El discurso de Rato se fue transformando en el de Miguel Ángel Córtes, secretario de Estado de Cultura en 1998, que lo reinterpreta: 'Consideramos que lo que es esencial es que esas obras sean accesibles al público y con esto, lo que dijo el vicepresidente segundo del Gobierno, hablando también en nombre del presidente, se cumple', dijo en el Congreso un 7 de mayo. Por esas fechas, para el secretario de Estado la titularidad de la obra era 'accidental', o 'adjetiva'. La solución gubernamental fueron los convenios. La entonces ministra de Cultura, Esperanza Aguirre, firmó con Telefónica un contrato-comodato para el depósito de la colección por cuatro años en el Reina Sofía. El transporte, conservación y seguro corren a cargo del museo. Telefónica se reserva el derecho a organizar con esta obra exposiciones dentro o fuera de España, cosa que no podrá hacer el museo. En la práctica ha sido menos estricto.

Tabacalera y Argentaria

Con la colección de Tabacalera -el Estado vendió su participación del 53% en 1998- se acordó depositar por cinco años dos cuadros de Goya en el Archivo de Indias en Sevilla, además del archivo de Tabacalera. 'El resto de la colección sigue estando en la empresa, en salas o despachos', informan desde Altadis, la propietaria actual. En el informe que hizo el Museo del Prado en septiempre de 1996 a petición del Gobierno, se pedían para la colección permanente del Prado los dos retratos de Goya (el del rey Carlos IV y el de María Luisa de Parma), además de otras dos obras de la escuela flamenca y una de Gonzalo Bilbao. Se señalaban otras piezas clásicas para su destino en otros museos públicos.
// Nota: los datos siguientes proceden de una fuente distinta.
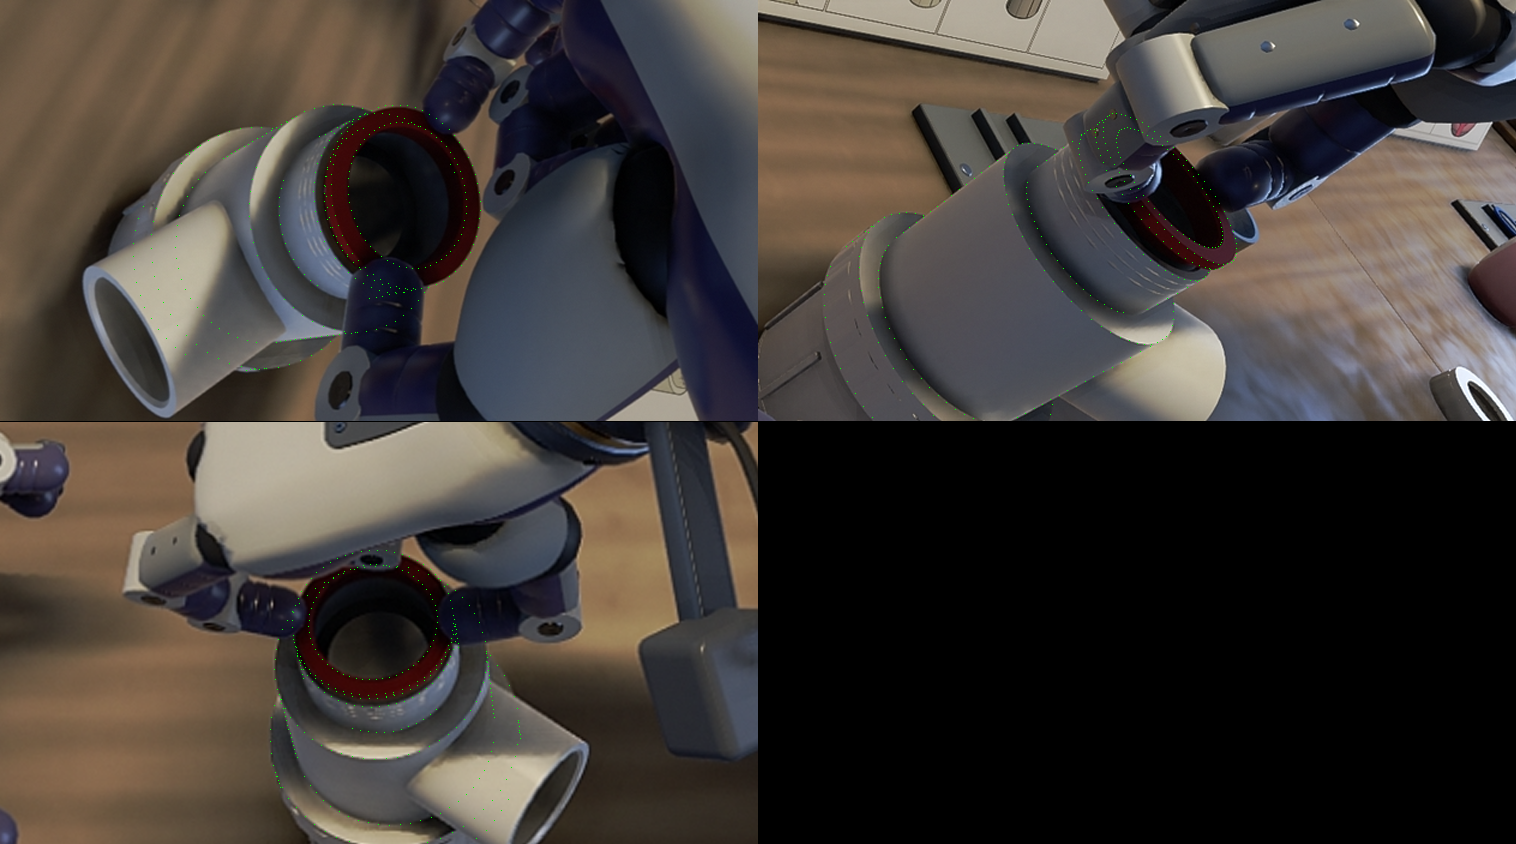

Con la colección de Argentaria -el último 26% se privatizó en 1998- se optó por firmar convenios de dos años para exposiciones itinerantes. El primero se desarrolló en Málaga, Zaragoza y Valladolid. Argentaria y el ministerio asumieron a partes iguales los seguros y el transporte, lo que a Cultura le supuso 3,4 millones de pesetas en dos años. Actualmente se negocia un segundo acuerdo.

<i>Nature morte devant l'armoire</i> (1920), de Juan Gris, de la Colección Telefónica.
<i>Nature morte devant l'armoire</i> (1920), de Juan Gris, de la Colección Telefónica.EL PAÍS

Correos, AENA...

El Gobierno ha querido asegurarse, con una enmienda en la ley de presupuestos de 2001, de que si Correos es privatizado, el Estado mantenga la titularidad de sus edificios. Pero se olvidó del patrimonio artístico: un museo del sello y colecciones filatélicas aún por valorar. Con urgencia, la dirección general del Patrimonio ha pedido una reunión con Fomento y Economía para solventarlo, este año o en los próximos presupuestos. Sobre todo, después de que el pasado 18 de diciembre los responsables autonómicos de Cultura acordaran en Toledo pedir a las Cortes un cambio legal para que los bienes culturales de empresas privatizables sean segregados de sus activos y no entren en el proceso de venta. Se quieren curar en salud frente a futuras operaciones con Correos, Paradores Nacionales oTrasmediterránea, agencia Efe o AENA (Aeropuertos Españoles y Navegación Aérea). Esta última ha ido adquiriendo una importante colección de pintura y escultura contemporánea de las últimas décadas, con, entre otras, dos obras de Botero. Las autonomías han pedido también al Ministerio de Cultura que gestione, dentro de la normativa, que las colecciones de empresas privatizadas pasen a formar parte de las instituciones de titularidad pública, estatal o autonómica.